The Rocky Mountain Junior Hockey League (RMJHL) was an American Tier III junior ice hockey league sanctioned by USA Hockey. The RMJHL was approved for play starting in the 2015–16 season.

==History==
The league was announced and sanctioned by USA Hockey on May 2, 2014. Six teams played in the inaugural 2015–16 season.

In December 2015, league officials announced that they were applying to USA Hockey to expand the league by adding franchises in Vail and Pueblo, but neither team came to fruition.

On May 3, 2016, the RMJHL announced the addition of an expansion team in Steamboat Springs, led by managing partner, Troy Mick, CEO and president of the Canadian Junior A Salmon Arm Silverbacks of the British Columbia Hockey League.

On May 31, 2016, the Breckenridge Bucks left the RMJHL for the Western States Hockey League (WSHL). On July 11, the RMJHL would announce a new Breckenridge team, called the Bears, with an ownership group headed by Joe Dibble, the general manager and head coach of the Tier II junior Janesville Jets of the North American Hockey League. When the 2016–17 season schedule was announced, the Glacier Yetis were placed in dormancy due to lack of players. On the opening day of the second season, the new Breckenridge team was removed from the schedule as well.

For the 2017–18 season, former Denver Pioneers captain Adrian Veidman was named the league's new commissioner in May. The league again announced a team in Breckenridge called the Bolts. The new Breckenridge team is to be operated by the Summit Youth Hockey organization and coached by Kory DeKoevend. In August, the Aspen Leafs announced they would go dormant for the upcoming season.
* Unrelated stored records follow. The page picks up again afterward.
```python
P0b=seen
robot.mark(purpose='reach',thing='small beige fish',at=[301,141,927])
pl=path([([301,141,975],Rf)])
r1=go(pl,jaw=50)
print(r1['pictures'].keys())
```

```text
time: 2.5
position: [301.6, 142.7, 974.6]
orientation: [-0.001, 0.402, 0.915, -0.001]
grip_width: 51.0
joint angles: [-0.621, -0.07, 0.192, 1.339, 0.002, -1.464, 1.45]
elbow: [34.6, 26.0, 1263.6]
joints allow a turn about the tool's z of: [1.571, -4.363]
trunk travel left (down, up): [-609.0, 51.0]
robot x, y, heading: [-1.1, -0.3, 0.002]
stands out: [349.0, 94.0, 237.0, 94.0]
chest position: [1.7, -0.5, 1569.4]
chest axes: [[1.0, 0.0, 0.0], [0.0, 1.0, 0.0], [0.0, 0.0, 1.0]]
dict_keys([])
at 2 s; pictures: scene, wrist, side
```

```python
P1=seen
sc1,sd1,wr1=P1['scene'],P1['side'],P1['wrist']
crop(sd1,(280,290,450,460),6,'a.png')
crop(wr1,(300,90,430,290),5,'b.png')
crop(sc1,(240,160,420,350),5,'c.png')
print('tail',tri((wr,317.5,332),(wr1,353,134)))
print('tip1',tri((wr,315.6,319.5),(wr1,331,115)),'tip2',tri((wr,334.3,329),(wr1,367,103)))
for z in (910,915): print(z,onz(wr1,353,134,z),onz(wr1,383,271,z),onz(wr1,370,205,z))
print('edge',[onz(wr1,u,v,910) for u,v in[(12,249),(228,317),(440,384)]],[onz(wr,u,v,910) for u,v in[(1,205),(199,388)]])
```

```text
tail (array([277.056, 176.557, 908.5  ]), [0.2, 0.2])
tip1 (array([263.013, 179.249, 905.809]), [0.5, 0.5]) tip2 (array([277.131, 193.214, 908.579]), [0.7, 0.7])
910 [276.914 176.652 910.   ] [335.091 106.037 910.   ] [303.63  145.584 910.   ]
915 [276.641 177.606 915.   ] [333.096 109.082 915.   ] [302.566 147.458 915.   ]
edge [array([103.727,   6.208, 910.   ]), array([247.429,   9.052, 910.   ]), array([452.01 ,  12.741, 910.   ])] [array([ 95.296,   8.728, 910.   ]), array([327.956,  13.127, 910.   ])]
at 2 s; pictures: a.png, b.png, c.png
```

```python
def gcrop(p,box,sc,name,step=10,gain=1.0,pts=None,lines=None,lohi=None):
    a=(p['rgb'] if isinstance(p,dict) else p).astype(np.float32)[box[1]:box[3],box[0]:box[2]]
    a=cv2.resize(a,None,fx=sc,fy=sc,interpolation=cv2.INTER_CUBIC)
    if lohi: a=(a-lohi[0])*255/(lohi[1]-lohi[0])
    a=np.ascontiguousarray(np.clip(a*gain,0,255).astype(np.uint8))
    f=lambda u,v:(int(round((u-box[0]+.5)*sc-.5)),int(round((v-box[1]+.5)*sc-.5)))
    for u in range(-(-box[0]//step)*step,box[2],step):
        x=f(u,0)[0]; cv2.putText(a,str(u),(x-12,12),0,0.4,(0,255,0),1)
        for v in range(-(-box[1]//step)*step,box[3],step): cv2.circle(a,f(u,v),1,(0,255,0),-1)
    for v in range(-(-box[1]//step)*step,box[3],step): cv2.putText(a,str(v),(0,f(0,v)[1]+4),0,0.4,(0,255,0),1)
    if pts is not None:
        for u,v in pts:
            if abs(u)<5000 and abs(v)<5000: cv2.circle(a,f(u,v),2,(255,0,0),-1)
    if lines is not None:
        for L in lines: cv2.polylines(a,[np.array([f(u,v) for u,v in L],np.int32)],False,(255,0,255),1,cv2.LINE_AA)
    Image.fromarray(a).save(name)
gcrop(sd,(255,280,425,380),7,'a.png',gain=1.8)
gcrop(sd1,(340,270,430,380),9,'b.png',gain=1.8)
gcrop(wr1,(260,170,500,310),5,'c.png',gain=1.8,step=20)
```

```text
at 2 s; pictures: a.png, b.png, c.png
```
After three seasons, the RMJHL ceased all operations and folded in 2018. The Steamboat Wranglers were the only organization to continue with a junior team and joined the WSHL for 2018–19, but ceased operations midway through the 2019–20 season.

==Teams==

| Team | Location | Arena | Joined |
|---|---|---|---|
| Breckenridge Bolts | Breckenridge, Colorado | Stephen C. West Ice Arena | 2017 |
| Colorado Rampage | Monument, Colorado | Colorado Sports Center | 2015 |
| Colorado Thunderbirds | Littleton, Colorado | South Suburban Ice Arena | 2015 |
| Pikes Peak Miners | Colorado Springs, Colorado | Sertich Ice Arena | 2015 |
| Steamboat Wranglers | Steamboat Springs, Colorado | Howelsen Arena | 2016 |

==Champions==

| Season | Regular season | Playoff Champion | Runner-up | Result |
|---|---|---|---|---|
| 2015–16 | Pikes Peak Miners (69 pts) | Aspen Leafs | Pikes Peak Miners | Championship Game 4–3 (OT) |
| 2016–17 | Pikes Peak Miners (64 pts) | Pikes Peak Miners | Steamboat Wranglers | 2-games-to-1 (9–4, 1–5, 6–5) |
| 2017–18 | Steamboat Wranglers (65 pts) | Steamboat Wranglers | Pikes Peak Miners | Championship Game 9–2 |

== Former teams ==
- Aspen Leafs (Aspen, Colorado) – Founding member in the 2015–16 season; went dormant prior to the 2017–18 season due to lack of players.
- Breckenridge Bears (Breckenridge, Colorado) – Announced for the 2016–17 season, but did not play.
- Breckenridge Bucks (Breckenridge, Colorado; 2015–16) – Joined the Western States Hockey League in 2016, then relocated to Vail, Colorado, as the Vail Powder Hounds prior to the 2016–17 season. The Vail team would fold in November 2016 due to lack of players.
- Glacier Yetis (Grand Junction, Colorado; 2015–16) – Originally announced as the Grand Junction Coyotes while the league was in its pre-launch stages. League announced the team would be dormant for the 2016–17 season due to lack of players.